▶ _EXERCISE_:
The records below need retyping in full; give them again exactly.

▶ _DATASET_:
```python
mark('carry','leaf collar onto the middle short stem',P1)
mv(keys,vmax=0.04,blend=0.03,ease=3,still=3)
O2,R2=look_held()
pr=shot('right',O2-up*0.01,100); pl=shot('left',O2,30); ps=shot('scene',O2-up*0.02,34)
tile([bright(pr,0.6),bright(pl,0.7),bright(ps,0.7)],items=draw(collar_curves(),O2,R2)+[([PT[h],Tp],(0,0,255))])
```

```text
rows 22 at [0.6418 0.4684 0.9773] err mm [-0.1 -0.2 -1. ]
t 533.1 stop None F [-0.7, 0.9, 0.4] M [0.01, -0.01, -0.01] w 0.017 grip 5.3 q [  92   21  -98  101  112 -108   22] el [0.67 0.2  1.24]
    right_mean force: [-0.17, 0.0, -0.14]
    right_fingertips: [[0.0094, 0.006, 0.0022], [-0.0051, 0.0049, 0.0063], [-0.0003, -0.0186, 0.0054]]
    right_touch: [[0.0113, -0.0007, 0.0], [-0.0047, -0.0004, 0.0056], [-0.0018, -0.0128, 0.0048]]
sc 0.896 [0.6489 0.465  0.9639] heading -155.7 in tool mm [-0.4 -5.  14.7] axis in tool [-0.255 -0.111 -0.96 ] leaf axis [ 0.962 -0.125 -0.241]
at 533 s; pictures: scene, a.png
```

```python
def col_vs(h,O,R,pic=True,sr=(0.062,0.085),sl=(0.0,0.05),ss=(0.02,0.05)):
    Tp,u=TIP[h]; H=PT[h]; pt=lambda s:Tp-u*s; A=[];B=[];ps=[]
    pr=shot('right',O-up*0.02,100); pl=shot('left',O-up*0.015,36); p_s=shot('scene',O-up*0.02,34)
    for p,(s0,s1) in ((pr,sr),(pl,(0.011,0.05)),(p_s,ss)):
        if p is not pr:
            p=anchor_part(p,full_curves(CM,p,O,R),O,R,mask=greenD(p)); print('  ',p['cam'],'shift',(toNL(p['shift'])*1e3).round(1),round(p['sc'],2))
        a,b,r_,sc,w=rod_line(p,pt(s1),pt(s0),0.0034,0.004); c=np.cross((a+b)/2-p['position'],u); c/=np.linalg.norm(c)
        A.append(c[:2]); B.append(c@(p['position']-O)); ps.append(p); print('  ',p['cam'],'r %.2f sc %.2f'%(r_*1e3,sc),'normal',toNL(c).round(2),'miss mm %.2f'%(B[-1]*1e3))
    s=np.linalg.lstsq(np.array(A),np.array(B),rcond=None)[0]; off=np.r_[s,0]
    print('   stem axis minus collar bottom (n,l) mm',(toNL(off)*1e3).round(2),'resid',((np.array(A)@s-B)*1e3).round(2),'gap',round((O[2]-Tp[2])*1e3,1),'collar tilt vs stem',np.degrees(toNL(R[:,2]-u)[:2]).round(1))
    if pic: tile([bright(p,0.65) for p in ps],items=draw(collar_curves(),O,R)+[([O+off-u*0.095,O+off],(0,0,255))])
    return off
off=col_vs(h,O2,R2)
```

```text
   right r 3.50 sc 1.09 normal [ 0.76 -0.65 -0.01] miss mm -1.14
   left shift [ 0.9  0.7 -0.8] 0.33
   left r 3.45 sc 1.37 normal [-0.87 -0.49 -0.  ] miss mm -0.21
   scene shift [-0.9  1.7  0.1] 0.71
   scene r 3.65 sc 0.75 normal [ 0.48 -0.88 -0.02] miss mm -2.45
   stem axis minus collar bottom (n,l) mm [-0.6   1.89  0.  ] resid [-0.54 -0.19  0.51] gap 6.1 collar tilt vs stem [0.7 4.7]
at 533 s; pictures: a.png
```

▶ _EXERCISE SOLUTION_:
```python
mark('carry','leaf collar onto the middle short stem',P1)
mv(keys,vmax=0.04,blend=0.03,ease=3,still=3)
O2,R2=look_held()
pr=shot('right',O2-up*0.01,100); pl=shot('left',O2,30); ps=shot('scene',O2-up*0.02,34)
tile([bright(pr,0.6),bright(pl,0.7),bright(ps,0.7)],items=draw(collar_curves(),O2,R2)+[([PT[h],Tp],(0,0,255))])
```

```text
rows 22 at [0.6418 0.4684 0.9773] err mm [-0.1 -0.2 -1. ]
t 533.1 stop None F [-0.7, 0.9, 0.4] M [0.01, -0.01, -0.01] w 0.017 grip 5.3 q [  92   21  -98  101  112 -108   22] el [0.67 0.2  1.24]
    right_mean force: [-0.17, 0.0, -0.14]
    right_fingertips: [[0.0094, 0.006, 0.0022], [-0.0051, 0.0049, 0.0063], [-0.0003, -0.0186, 0.0054]]
    right_touch: [[0.0113, -0.0007, 0.0], [-0.0047, -0.0004, 0.0056], [-0.0018, -0.0128, 0.0048]]
sc 0.896 [0.6489 0.465  0.9639] heading -155.7 in tool mm [-0.4 -5.  14.7] axis in tool [-0.255 -0.111 -0.96 ] leaf axis [ 0.962 -0.125 -0.241]
at 533 s; pictures: scene, a.png
```

```python
def col_vs(h,O,R,pic=True,sr=(0.062,0.085),sl=(0.0,0.05),ss=(0.02,0.05)):
    Tp,u=TIP[h]; H=PT[h]; pt=lambda s:Tp-u*s; A=[];B=[];ps=[]
    pr=shot('right',O-up*0.02,100); pl=shot('left',O-up*0.015,36); p_s=shot('scene',O-up*0.02,34)
    for p,(s0,s1) in ((pr,sr),(pl,(0.011,0.05)),(p_s,ss)):
        if p is not pr:
            p=anchor_part(p,full_curves(CM,p,O,R),O,R,mask=greenD(p)); print('  ',p['cam'],'shift',(toNL(p['shift'])*1e3).round(1),round(p['sc'],2))
        a,b,r_,sc,w=rod_line(p,pt(s1),pt(s0),0.0034,0.004); c=np.cross((a+b)/2-p['position'],u); c/=np.linalg.norm(c)
        A.append(c[:2]); B.append(c@(p['position']-O)); ps.append(p); print('  ',p['cam'],'r %.2f sc %.2f'%(r_*1e3,sc),'normal',toNL(c).round(2),'miss mm %.2f'%(B[-1]*1e3))
    s=np.linalg.lstsq(np.array(A),np.array(B),rcond=None)[0]; off=np.r_[s,0]
    print('   stem axis minus collar bottom (n,l) mm',(toNL(off)*1e3).round(2),'resid',((np.array(A)@s-B)*1e3).round(2),'gap',round((O[2]-Tp[2])*1e3,1),'collar tilt vs stem',np.degrees(toNL(R[:,2]-u)[:2]).round(1))
    if pic: tile([bright(p,0.65) for p in ps],items=draw(collar_curves(),O,R)+[([O+off-u*0.095,O+off],(0,0,255))])
    return off
off=col_vs(h,O2,R2)
```

```text
   right r 3.50 sc 1.09 normal [ 0.76 -0.65 -0.01] miss mm -1.14
   left shift [ 0.9  0.7 -0.8] 0.33
   left r 3.45 sc 1.37 normal [-0.87 -0.49 -0.  ] miss mm -0.21
   scene shift [-0.9  1.7  0.1] 0.71
   scene r 3.65 sc 0.75 normal [ 0.48 -0.88 -0.02] miss mm -2.45
   stem axis minus collar bottom (n,l) mm [-0.6   1.89  0.  ] resid [-0.54 -0.19  0.51] gap 6.1 collar tilt vs stem [0.7 4.7]
at 533 s; pictures: a.png
```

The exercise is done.